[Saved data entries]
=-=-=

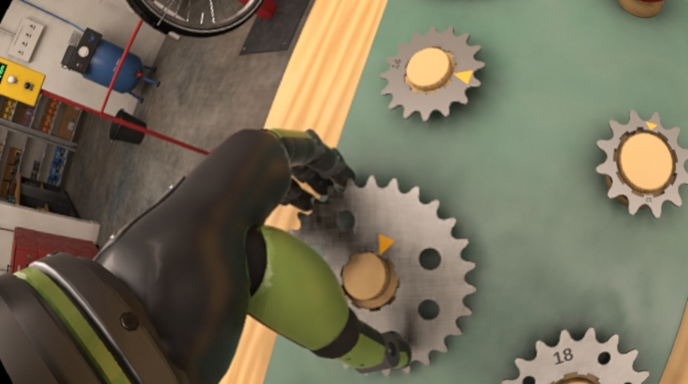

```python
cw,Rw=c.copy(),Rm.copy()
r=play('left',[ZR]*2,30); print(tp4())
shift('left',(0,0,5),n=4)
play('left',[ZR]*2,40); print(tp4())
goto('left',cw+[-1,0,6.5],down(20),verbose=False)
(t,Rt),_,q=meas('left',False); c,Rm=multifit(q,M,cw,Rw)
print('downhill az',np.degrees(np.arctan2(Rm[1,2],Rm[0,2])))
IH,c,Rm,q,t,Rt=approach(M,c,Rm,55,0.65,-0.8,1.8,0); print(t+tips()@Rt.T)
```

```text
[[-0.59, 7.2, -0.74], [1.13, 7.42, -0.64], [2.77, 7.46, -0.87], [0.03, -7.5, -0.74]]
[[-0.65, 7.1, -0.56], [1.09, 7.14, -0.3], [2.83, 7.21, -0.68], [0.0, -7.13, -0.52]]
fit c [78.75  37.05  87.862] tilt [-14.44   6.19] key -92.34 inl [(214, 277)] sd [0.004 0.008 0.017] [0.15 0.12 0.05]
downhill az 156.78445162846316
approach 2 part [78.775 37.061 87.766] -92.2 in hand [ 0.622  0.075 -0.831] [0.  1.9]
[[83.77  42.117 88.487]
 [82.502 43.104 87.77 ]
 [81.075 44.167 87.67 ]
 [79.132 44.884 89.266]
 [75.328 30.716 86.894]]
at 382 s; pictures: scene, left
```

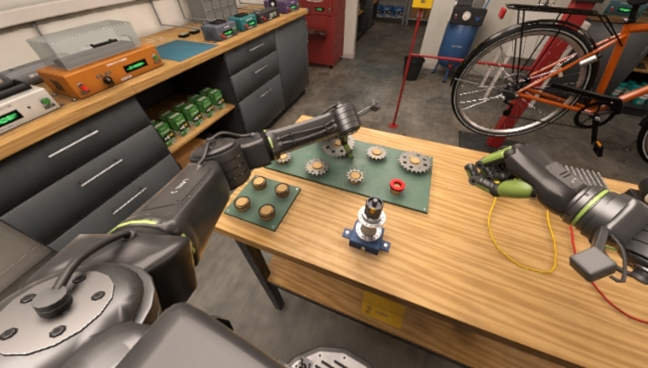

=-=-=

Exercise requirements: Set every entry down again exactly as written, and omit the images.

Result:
```python
cw,Rw=c.copy(),Rm.copy()
r=play('left',[ZR]*2,30); print(tp4())
shift('left',(0,0,5),n=4)
play('left',[ZR]*2,40); print(tp4())
goto('left',cw+[-1,0,6.5],down(20),verbose=False)
(t,Rt),_,q=meas('left',False); c,Rm=multifit(q,M,cw,Rw)
print('downhill az',np.degrees(np.arctan2(Rm[1,2],Rm[0,2])))
IH,c,Rm,q,t,Rt=approach(M,c,Rm,55,0.65,-0.8,1.8,0); print(t+tips()@Rt.T)
```

```text
[[-0.59, 7.2, -0.74], [1.13, 7.42, -0.64], [2.77, 7.46, -0.87], [0.03, -7.5, -0.74]]
[[-0.65, 7.1, -0.56], [1.09, 7.14, -0.3], [2.83, 7.21, -0.68], [0.0, -7.13, -0.52]]
fit c [78.75  37.05  87.862] tilt [-14.44   6.19] key -92.34 inl [(214, 277)] sd [0.004 0.008 0.017] [0.15 0.12 0.05]
downhill az 156.78445162846316
approach 2 part [78.775 37.061 87.766] -92.2 in hand [ 0.622  0.075 -0.831] [0.  1.9]
[[83.77  42.117 88.487]
 [82.502 43.104 87.77 ]
 [81.075 44.167 87.67 ]
 [79.132 44.884 89.266]
 [75.328 30.716 86.894]]
at 382 s; pictures: scene, left
```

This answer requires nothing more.